The food insecurity consensus data recommendations are being translated into code through the partnership of international and national terminology organizations such as Regenstrief, the ICD-10 Coordination and Maintenance Committee, and SNOMED International. The gold standard tools of the U.S. Department of Agriculture (USDA) modules were also recently incorporated in the LOINC by Regenstrief June release. As an HL7 FHIR Accelerator, Gravity is simultaneously turning the community consensus on data elements and value sets into a FHIR implementation guide and corresponding reference implementation for use in pilots and implementations in 2021. As the nation moves to FHIR-based Application Programming Interfaces (APIs) for interoperability in January 2021, guided by the ONC and Centers for Medicare and Medicaid Services (CMS) Interoperability Rules, the Gravity Project will have core food, housing, and transportation data integrations ready for use.

Gravity Project Sponsors

Critical to its success, the Gravity Project is led and supported by a broad coalition of organizations and federal partners representing the key constituencies needed to develop national consensus on social determinants data standards. Gravity sponsors are committing their resources and expertise because the work demonstrates value and has a direct impact. Highmark Vice President of Social Determinants of Health Strategy and Operations, and Gravity Project Executive Committee member Deborah Donovan said, “Highmark remains focused on the health and vitality of the communities we serve.

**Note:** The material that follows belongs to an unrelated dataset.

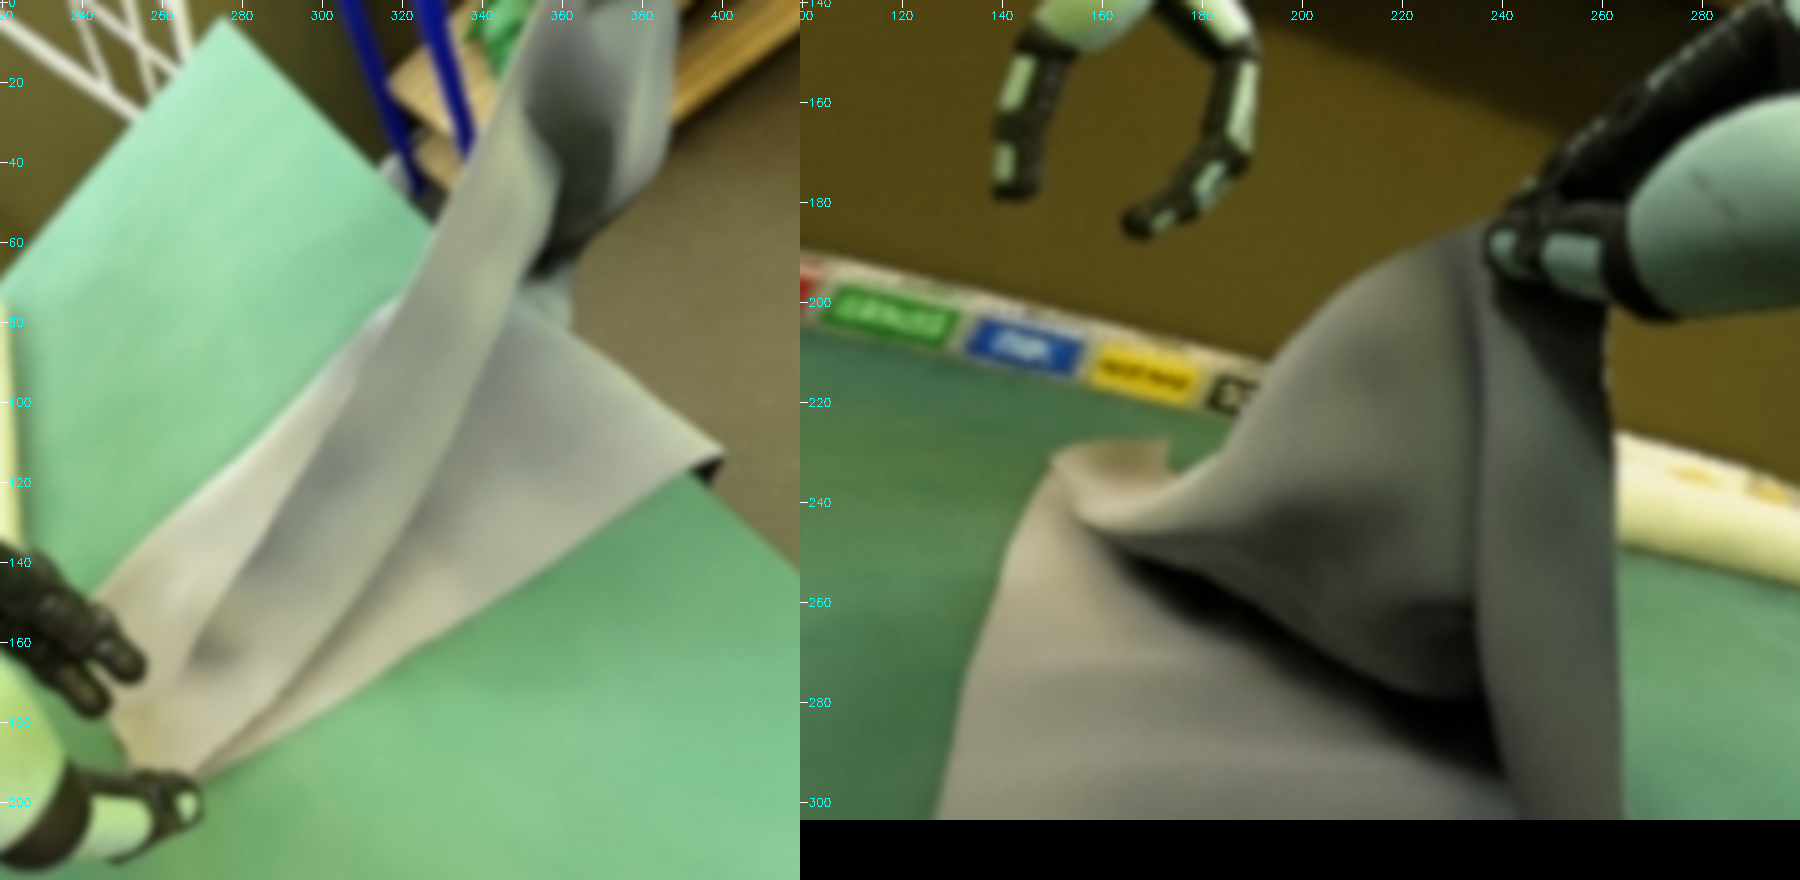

The Gravity Project’s development of data standards and exchange of SDOH data will be critical to our ability to understand the social needs of our members, patients and communities, and make decisions that best support our customers.”

You can find the full list of Gravity Project Sponsors by clicking here.

Resources

To learn more about the Gravity Project, please visit: https://www.hl7.org/gravity/

For more information on the food insecurity data elements and new code submissions, please visit: https://confluence.hl7.org/display/GRAV/Food+Insecurity

For more information on the housing instability and homelessness data elements , please visit: https://confluence.hl7.org/display/GRAV/Housing+Instability+and+Homelessness

For more information on the HL7 FHIR Accelerator Program, please visit: https://www.hl7.org/about/fhir-accelerator/

To learn more about the ONC and CMS final rules, please visit: https://www.hhs.gov/about/news/2020/03/09/hhs-finalizes-historic-rules-to-provide-patients-more-control-of-their-health-data.html\

About Gravity Project

Initiated by the Social Interventions Research & Evaluations Network (SIREN), with funding from the Robert Wood Johnson Foundation and in partnership with EMI Advisors LLC, the Gravity Project is a multi-stakeholder public collaborative creating consensus-driven standards that address social care in clinical settings, integrate SDOH data into digital infrastructure, and develop standards for collecting and exchanging individual-level SDOH data.